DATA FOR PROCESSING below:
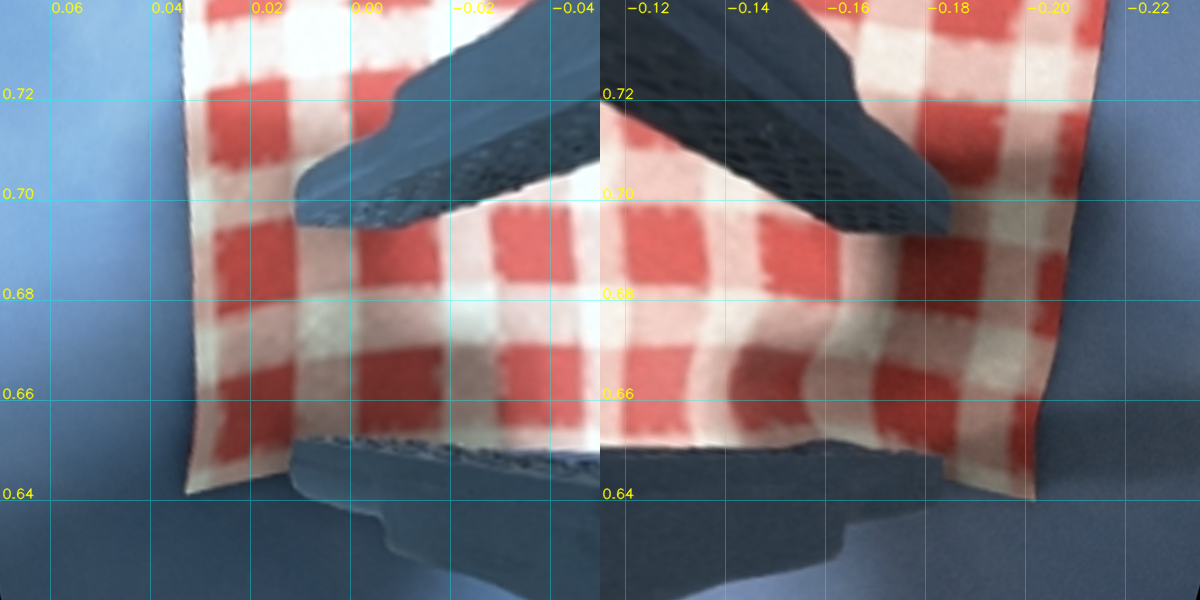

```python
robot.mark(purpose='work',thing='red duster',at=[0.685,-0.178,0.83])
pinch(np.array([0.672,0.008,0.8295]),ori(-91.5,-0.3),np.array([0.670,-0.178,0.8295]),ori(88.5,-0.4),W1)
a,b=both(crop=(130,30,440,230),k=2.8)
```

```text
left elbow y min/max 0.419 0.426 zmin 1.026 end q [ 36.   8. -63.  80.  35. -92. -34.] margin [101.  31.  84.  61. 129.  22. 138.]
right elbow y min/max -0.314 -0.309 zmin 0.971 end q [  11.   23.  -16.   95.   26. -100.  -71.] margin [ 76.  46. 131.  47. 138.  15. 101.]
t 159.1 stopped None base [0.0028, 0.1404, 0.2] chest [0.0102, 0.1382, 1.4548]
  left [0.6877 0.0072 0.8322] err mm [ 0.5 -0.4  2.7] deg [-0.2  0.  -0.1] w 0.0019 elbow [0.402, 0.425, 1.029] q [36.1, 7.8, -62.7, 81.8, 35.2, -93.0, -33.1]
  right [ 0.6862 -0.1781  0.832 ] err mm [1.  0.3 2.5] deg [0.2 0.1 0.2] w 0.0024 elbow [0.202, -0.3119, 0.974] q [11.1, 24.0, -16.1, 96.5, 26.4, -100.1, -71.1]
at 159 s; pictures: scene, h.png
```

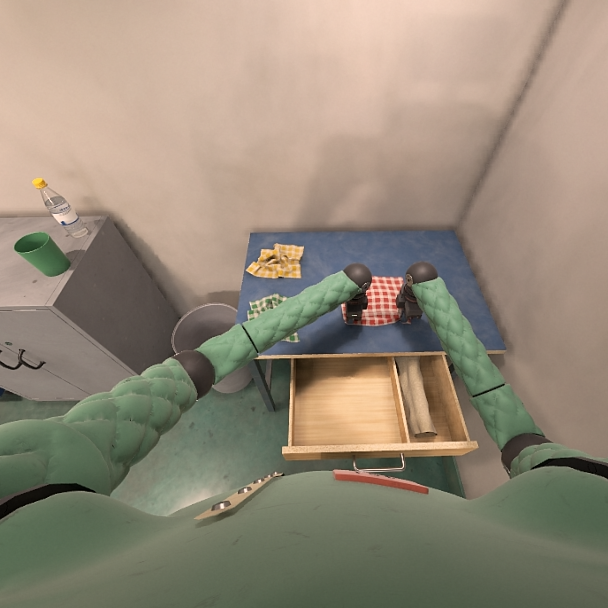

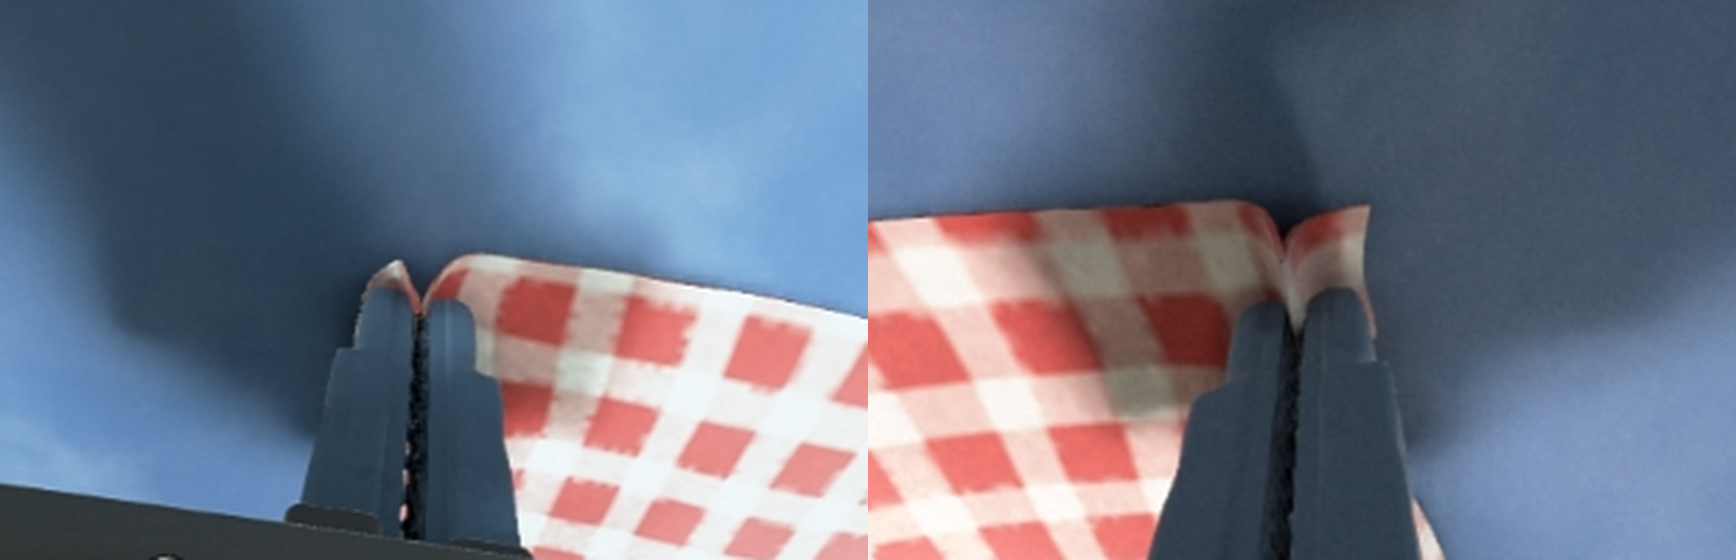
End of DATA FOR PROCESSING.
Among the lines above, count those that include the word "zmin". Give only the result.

2